Safe with me, she sprays. Her scents hang just a moment then float thin with breeze.

I’m at edge of mamacircle, so I see him best. Leaver, I breathe.

Don’t say the name, Mama warns.

He’s just a black speck under far trees, so I open all eyes upstalk to see better.

The speck moves into full sun, and I see he has strong roots furrowing earth and a big full sunhead.

We pull close in to mamacenter.

Why’s he back? Sister Third asks.

Where’d he go? Brother Second sprays.

Why’d he leave? a new bud asks. She hasn’t heard the story.

Mama stays quiet. She scents sadness and fear.

My roots find a rock deep down and grip it tight.

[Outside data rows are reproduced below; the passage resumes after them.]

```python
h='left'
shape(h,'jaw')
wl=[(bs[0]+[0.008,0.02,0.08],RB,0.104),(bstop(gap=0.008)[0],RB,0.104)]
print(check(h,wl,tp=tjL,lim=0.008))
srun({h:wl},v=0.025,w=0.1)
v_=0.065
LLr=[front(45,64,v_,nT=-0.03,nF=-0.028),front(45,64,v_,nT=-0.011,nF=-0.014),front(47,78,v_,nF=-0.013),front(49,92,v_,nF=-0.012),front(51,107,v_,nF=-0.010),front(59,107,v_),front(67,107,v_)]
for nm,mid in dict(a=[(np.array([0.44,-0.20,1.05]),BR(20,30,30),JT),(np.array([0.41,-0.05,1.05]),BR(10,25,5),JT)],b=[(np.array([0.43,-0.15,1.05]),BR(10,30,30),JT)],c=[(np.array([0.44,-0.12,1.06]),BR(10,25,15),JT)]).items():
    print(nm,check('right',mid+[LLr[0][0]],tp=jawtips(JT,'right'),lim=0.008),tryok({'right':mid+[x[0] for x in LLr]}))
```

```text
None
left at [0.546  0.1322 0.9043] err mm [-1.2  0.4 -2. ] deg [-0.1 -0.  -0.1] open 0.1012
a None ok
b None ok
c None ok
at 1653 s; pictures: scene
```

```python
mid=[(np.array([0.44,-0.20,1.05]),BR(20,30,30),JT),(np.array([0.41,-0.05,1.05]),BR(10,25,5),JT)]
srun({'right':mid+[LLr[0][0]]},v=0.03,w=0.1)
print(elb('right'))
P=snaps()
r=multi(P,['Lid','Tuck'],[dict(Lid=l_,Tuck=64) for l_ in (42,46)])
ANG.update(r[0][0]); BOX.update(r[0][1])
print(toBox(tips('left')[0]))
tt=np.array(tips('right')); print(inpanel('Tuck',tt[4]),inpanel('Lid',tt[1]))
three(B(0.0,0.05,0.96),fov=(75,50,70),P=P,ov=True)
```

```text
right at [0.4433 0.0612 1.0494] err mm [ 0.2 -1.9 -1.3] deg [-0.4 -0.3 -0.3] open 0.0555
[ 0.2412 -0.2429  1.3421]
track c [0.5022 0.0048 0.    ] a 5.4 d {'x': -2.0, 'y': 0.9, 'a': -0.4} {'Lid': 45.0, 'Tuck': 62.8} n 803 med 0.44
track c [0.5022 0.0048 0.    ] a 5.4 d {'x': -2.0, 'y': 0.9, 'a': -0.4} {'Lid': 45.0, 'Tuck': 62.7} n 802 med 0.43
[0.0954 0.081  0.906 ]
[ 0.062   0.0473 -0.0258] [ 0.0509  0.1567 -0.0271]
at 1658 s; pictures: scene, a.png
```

I only know Leaver through storytime. Evil Leaver. Betrayer. He talks to birds. He leaves Mama. But now he’s back.

Leaver takes his time. His roots dig strong, raise long high furrows. His stalk sways forward, back, forward.

Sunsoak time is over. Bug scents fade. Still he closes in. I see sky lights when he’s close enough to scent.

Hello. Like he hasn’t been gone so long. Like he didn’t hurt Mama so bad.

We hold scents tight.

His sunhead is wide, leaves browned at the tips, like he’s soaked too long.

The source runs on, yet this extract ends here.